A Million to One: (The Millionth Trilogy Book 2)

Home > Other > A Million to One: (The Millionth Trilogy Book 2) > Page 10
A Million to One: (The Millionth Trilogy Book 2) Page 10

by Tony Faggioli


  At least not that of a human kind.

  Parker swallowed hard, feeling his heart beating rapidly in his chest. He had the shakes, and realized that his body was flooded with adrenaline, a sort of primitive response to what he’d just seen, something that had posed no imminent threat but whose power, emanating as it had across the freeway and through those deep, pink eyes, had an effect on him still.

  The car behind him honked again and Parker realized that the traffic ahead of him had moved a good twenty yards away. The sun was beating hot through the windshield, as if the A/C blowing full blast wasn’t even on. He accelerated meekly, trying to calm himself and get a grip on things, but it was no use.

  He was in over his head.

  There was no getting around it now.

  He was in way over his head.

  And the water was only getting deeper.

  CHAPTER 10

  AS KYLE AND THE man with the lantern advanced, the white glow of the city seemed to reach out to them, emanating an energy and warmth that spread out over the red hills that surrounded it and down to the shallow ravine where they now walked. From a distance it looked like a sort of bleached-out Chicago.

  They had barely spoken for most of the journey as Kyle tried to process where he actually was, and what that meant. How was he still… alive? At least in the sense that he knew the word. Or, if he was dead, how was he still cognizant, aware and functioning the way he always had? Before. Back in his, what should he call it? His other life.

  There was no shaking the constant feeling of dread that pressed in on him from all sides, permeating him to such an extent that he was fighting a dull headache now; it felt like when you’re just catching a cold and you know you’re in for the misery but you don’t know how much yet, and your body wants to collapse in fatigue.

  Hell was flu for the soul. And it appeared that maybe the legendary heat of this place was actually a manifestation of a fever that was now overtaking him. But this fever could never be broken. There was no love here to make you better, no chicken soup for nourishment. Here there was no comfort to be had, ever, and Kyle knew that it was only a matter of time. In this place the fever would just climb and climb, until you spontaneously combusted, your eyeballs the last thing to burn black so that you could see yourself on fire.

  Then? He shook his head. Who knew.

  “Then you go to the council,” The Lantern Man replied to his thoughts.

  Kyle, genuinely curious, ignored his irritation by the intrusion. “The council?”

  “Yes. Basically the caucus that has been assigned to you for the entirety of your life.”

  Kyle noticed that the ground was made of volcanic ash. With each step he took, small black clouds erupted and rose to shin height. “A caucus?”

  “When you’re born, you’re born into sin. The book tells you that, correct?”

  “Yes.”

  “It should then come as no surprise that the first of the caucus is then assigned to you, a lesser demon, often not so bright, since the need for cunning or the sophistication of temptations is not usually as high with a child.”

  “It starts that early?”

  “Mm-hmm. And why wouldn’t it? Young minds are fertile. Don’t get me wrong, on occasion a child will prove to have potential very early on, and in those instances, a child demon is assigned.”

  “Why only then?”

  “Child demons are rare, of course. The proclivity for true, barren sin, fully conscious of its potential, is rare in children.”

  “They’re too innocent,” Kyle added.

  “Or too ignorant of the perceived pleasures,” The Lantern Man finished.

  “What happens then?”

  “In the interference with a child so young by a child of the dark?”

  “Yeah.”

  “Well, in this place”—The Lantern Man paused and looked around—“they would say genius is what takes place.”

  “Genius?”

  “Yes. This is when you will find your most inexplicable moments of chaos—the sister who stabs her baby brother, or the boy who decides to empty the clip from his father’s gun into a classroom of his peers.”
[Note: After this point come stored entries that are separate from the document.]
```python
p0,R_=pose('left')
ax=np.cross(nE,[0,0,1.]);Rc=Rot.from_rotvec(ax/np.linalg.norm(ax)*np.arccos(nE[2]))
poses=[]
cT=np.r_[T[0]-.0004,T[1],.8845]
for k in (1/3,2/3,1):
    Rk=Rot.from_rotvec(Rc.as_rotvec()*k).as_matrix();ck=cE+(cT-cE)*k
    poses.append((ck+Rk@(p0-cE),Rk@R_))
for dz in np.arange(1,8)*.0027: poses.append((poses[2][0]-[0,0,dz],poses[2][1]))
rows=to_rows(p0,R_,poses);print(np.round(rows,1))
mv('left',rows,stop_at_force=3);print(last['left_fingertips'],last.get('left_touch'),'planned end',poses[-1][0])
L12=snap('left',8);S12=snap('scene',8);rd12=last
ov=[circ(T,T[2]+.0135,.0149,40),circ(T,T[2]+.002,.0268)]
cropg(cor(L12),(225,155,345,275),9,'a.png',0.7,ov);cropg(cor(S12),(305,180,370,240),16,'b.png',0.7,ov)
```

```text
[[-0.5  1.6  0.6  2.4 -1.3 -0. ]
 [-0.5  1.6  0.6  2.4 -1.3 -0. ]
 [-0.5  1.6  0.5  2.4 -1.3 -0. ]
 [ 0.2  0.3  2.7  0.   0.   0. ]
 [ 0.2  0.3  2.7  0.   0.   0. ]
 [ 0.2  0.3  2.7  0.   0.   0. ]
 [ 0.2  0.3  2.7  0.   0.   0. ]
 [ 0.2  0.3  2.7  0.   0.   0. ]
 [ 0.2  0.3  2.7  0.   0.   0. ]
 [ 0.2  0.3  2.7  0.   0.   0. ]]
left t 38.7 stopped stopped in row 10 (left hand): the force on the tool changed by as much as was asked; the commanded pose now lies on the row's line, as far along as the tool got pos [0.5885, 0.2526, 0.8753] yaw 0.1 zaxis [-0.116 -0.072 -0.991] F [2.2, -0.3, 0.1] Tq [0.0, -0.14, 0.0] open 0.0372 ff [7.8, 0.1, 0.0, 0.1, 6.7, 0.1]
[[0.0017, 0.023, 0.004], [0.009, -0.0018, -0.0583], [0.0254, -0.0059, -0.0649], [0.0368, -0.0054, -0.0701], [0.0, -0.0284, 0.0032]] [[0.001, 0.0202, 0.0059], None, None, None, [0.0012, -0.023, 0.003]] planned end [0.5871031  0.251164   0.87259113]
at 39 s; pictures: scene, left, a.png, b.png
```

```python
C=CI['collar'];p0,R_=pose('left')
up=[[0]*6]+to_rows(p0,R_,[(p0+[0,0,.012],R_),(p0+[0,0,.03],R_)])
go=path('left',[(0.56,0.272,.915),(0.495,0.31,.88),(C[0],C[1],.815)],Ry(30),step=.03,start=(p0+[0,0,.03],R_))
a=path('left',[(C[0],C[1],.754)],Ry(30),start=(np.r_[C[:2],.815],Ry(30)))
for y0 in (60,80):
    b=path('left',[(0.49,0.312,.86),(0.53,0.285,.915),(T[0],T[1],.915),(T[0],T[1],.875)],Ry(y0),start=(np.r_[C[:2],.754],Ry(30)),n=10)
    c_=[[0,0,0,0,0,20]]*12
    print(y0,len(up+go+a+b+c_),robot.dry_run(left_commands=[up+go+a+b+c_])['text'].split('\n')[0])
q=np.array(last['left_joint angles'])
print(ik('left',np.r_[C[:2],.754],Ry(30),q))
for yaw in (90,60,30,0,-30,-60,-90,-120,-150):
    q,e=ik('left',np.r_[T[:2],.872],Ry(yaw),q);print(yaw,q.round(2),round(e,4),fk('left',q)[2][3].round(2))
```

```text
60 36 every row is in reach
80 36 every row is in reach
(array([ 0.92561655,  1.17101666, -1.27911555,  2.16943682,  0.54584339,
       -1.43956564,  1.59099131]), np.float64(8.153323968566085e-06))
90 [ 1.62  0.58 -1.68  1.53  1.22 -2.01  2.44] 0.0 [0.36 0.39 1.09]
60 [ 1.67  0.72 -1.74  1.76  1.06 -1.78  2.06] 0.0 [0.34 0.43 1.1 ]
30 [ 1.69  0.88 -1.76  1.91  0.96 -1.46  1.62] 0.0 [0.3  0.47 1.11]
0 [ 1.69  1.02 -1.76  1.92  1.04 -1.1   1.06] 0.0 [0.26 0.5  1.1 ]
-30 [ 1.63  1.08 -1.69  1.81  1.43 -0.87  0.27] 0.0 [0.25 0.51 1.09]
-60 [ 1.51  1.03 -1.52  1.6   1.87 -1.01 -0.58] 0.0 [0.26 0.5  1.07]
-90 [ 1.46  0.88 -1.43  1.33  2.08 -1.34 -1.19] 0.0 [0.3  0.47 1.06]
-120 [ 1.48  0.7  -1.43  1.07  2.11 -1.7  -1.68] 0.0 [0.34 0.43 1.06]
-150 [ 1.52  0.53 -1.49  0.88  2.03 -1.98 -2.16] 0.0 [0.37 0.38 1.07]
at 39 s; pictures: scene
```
  Kyle grimaced and sighed. “So here, genius is about evil?”

  “That’s a given, don’t you think?”

  Kyle nodded, feeling stupid.

  “But,” The Lantern Man continued, “it’s also about far more. It’s about pain. It’s about misery.”

  “Why?” Kyle pressed as they continued on their journey.

  “Because when such horrible acts occur, the benefit is never weighed in the effects of just that moment, don’t you see? It’s never just about the girl and the baby she stabbed.”

  “It’s about the mother and the father too.”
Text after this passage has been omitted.